When baccatin III (100 μM), a taxol analogue which has little effect on microtubules, was used instead of taxol (mean treatment time: 3.9±0.6 h, n=9), the mean current density of IBa (5.3±0.4 pA·pF−1; mean cell capacitance: 36.7±1.9 pF, n=9) was comparable to that in control cells.

These results suggest that polymerization of microtubule cytoskeleton may decrease the activity of voltage-gated Ca2+ channels.

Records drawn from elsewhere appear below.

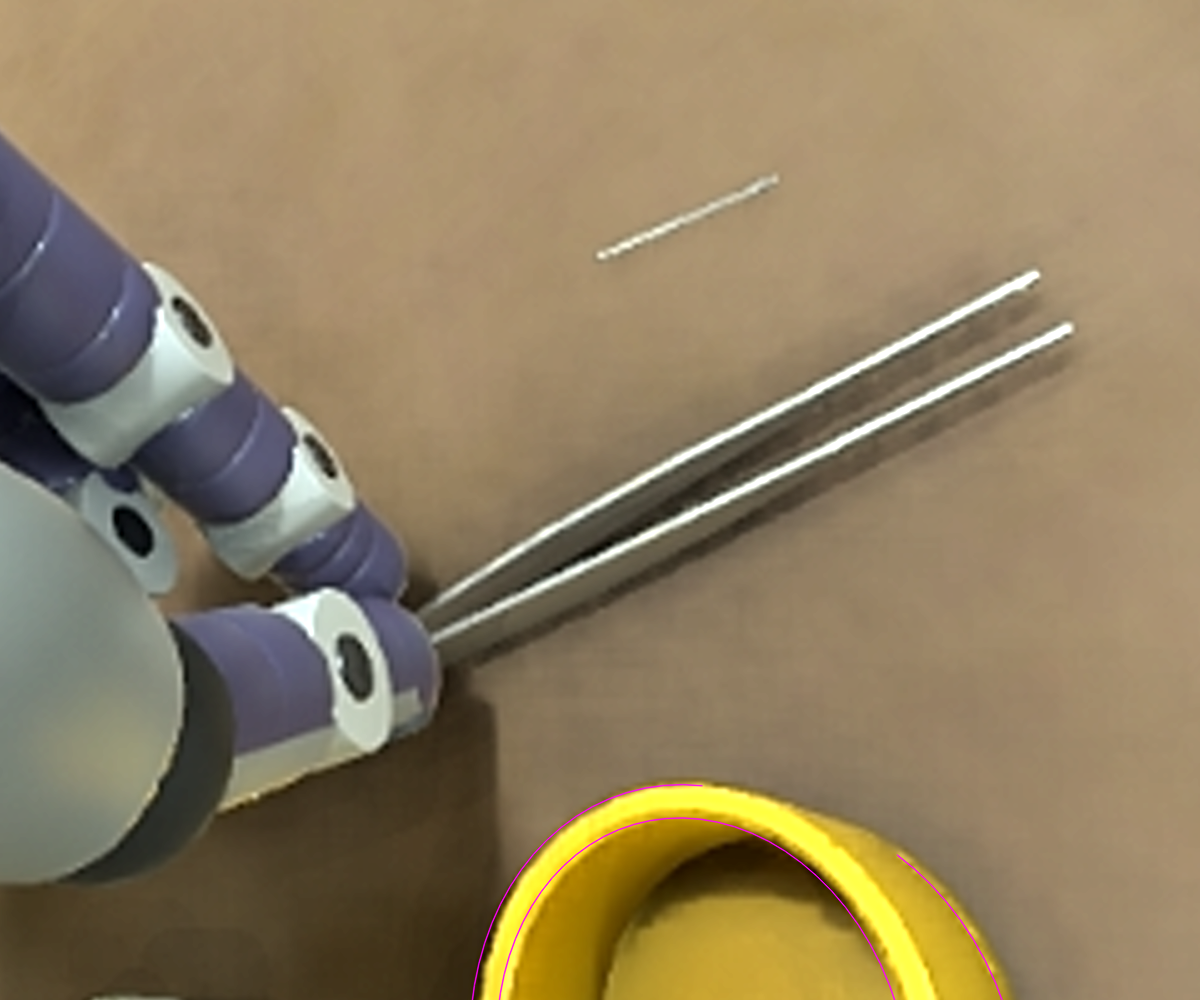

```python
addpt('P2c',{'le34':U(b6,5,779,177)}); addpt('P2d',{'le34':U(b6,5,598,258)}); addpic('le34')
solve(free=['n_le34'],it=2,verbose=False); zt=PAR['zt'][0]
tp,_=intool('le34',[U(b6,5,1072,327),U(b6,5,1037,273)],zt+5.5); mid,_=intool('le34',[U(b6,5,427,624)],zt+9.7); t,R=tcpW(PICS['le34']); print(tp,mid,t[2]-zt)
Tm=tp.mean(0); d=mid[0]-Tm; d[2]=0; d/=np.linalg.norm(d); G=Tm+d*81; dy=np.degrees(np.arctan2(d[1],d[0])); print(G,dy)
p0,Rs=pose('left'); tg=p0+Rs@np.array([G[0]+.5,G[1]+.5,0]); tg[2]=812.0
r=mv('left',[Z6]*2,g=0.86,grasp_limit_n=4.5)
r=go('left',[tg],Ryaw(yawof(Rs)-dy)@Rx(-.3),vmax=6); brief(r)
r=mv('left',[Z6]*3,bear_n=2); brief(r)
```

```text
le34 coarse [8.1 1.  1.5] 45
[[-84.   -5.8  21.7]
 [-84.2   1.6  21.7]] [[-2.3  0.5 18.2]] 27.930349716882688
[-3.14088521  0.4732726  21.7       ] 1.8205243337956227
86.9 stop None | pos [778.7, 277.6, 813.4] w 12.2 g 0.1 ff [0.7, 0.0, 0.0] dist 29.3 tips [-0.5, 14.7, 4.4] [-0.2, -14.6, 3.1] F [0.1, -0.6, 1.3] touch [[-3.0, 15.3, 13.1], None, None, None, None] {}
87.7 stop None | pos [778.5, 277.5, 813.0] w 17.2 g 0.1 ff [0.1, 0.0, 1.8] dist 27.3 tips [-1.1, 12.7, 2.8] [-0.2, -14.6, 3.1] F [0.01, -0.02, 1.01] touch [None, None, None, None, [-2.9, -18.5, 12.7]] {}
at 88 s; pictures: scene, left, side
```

Effects of colchicine and taxol on current (I)-voltage (V) relationships and the inactivation of voltage-gated Ca2+ channel current

IBa was elicited by depolarizing pulses from the holding potential of −80 mV to various membrane potentials ranging between −70 and 80 mV in 10 mV increments. In colchicine-treated cells, the amplitude of IBa increased over a range of membrane potentials from −20 to 10 mV (Figure 1A and B). As shown in Figure 1D, peak potential in the I-V curve in colchicine (100 μM)-treated cells was shifted by some 10 mV in the negative direction without changing the apparent reversal potential of IBa (around 60 mV). Such effects on IBa were not observed in lumicolchicine (100 μM)-treated cells (data not shown). In taxol (100 μM)-treated cells, the current density of IBa was reduced by the same extent over a wide range of membrane potentials (Figure 1D), indicating that the inhibitory effect of taxol on IBa was voltage-independent.

As can be seen from Figure 1B and C, colchicine and taxol had little or no effect on the activation time course of IBa. The time to peak of IBa at 0 mV of 16.7±1.6 ms (n=7) in colchicine-treated cells and that of 16.6±3.5 ms (n=7) in taxol-treated cells were not statistically different from 18.3±2.3 ms (n=7) in control cells.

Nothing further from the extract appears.